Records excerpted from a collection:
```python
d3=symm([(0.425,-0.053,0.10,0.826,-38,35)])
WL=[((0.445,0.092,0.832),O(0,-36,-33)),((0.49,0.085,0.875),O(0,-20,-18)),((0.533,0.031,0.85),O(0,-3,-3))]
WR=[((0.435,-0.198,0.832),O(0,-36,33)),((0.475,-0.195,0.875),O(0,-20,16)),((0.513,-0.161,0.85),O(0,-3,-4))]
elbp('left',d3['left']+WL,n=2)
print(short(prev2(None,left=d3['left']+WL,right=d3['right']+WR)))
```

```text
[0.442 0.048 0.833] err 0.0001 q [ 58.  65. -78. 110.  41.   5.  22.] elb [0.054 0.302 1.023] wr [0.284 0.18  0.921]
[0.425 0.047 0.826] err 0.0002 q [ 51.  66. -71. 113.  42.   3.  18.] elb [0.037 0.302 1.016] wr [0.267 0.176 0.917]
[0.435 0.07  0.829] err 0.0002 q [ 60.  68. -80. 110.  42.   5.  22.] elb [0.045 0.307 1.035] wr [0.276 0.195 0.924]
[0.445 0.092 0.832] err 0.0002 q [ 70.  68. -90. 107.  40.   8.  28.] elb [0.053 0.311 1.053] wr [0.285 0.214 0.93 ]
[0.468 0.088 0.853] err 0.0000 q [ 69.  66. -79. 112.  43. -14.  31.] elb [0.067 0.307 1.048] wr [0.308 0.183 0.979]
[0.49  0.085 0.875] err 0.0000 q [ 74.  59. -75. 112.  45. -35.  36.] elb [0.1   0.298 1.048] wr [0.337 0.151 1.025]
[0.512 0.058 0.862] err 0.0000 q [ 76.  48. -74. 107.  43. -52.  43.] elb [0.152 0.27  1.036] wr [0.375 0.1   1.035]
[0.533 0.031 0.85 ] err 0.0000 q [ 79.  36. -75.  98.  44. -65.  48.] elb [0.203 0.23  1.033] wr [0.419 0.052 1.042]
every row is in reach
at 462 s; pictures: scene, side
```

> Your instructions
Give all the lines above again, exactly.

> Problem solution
```python
d3=symm([(0.425,-0.053,0.10,0.826,-38,35)])
WL=[((0.445,0.092,0.832),O(0,-36,-33)),((0.49,0.085,0.875),O(0,-20,-18)),((0.533,0.031,0.85),O(0,-3,-3))]
WR=[((0.435,-0.198,0.832),O(0,-36,33)),((0.475,-0.195,0.875),O(0,-20,16)),((0.513,-0.161,0.85),O(0,-3,-4))]
elbp('left',d3['left']+WL,n=2)
print(short(prev2(None,left=d3['left']+WL,right=d3['right']+WR)))
```

```text
[0.442 0.048 0.833] err 0.0001 q [ 58.  65. -78. 110.  41.   5.  22.] elb [0.054 0.302 1.023] wr [0.284 0.18  0.921]
[0.425 0.047 0.826] err 0.0002 q [ 51.  66. -71. 113.  42.   3.  18.] elb [0.037 0.302 1.016] wr [0.267 0.176 0.917]
[0.435 0.07  0.829] err 0.0002 q [ 60.  68. -80. 110.  42.   5.  22.] elb [0.045 0.307 1.035] wr [0.276 0.195 0.924]
[0.445 0.092 0.832] err 0.0002 q [ 70.  68. -90. 107.  40.   8.  28.] elb [0.053 0.311 1.053] wr [0.285 0.214 0.93 ]
[0.468 0.088 0.853] err 0.0000 q [ 69.  66. -79. 112.  43. -14.  31.] elb [0.067 0.307 1.048] wr [0.308 0.183 0.979]
[0.49  0.085 0.875] err 0.0000 q [ 74.  59. -75. 112.  45. -35.  36.] elb [0.1   0.298 1.048] wr [0.337 0.151 1.025]
[0.512 0.058 0.862] err 0.0000 q [ 76.  48. -74. 107.  43. -52.  43.] elb [0.152 0.27  1.036] wr [0.375 0.1   1.035]
[0.533 0.031 0.85 ] err 0.0000 q [ 79.  36. -75.  98.  44. -65.  48.] elb [0.203 0.23  1.033] wr [0.419 0.052 1.042]
every row is in reach
at 462 s; pictures: scene, side
```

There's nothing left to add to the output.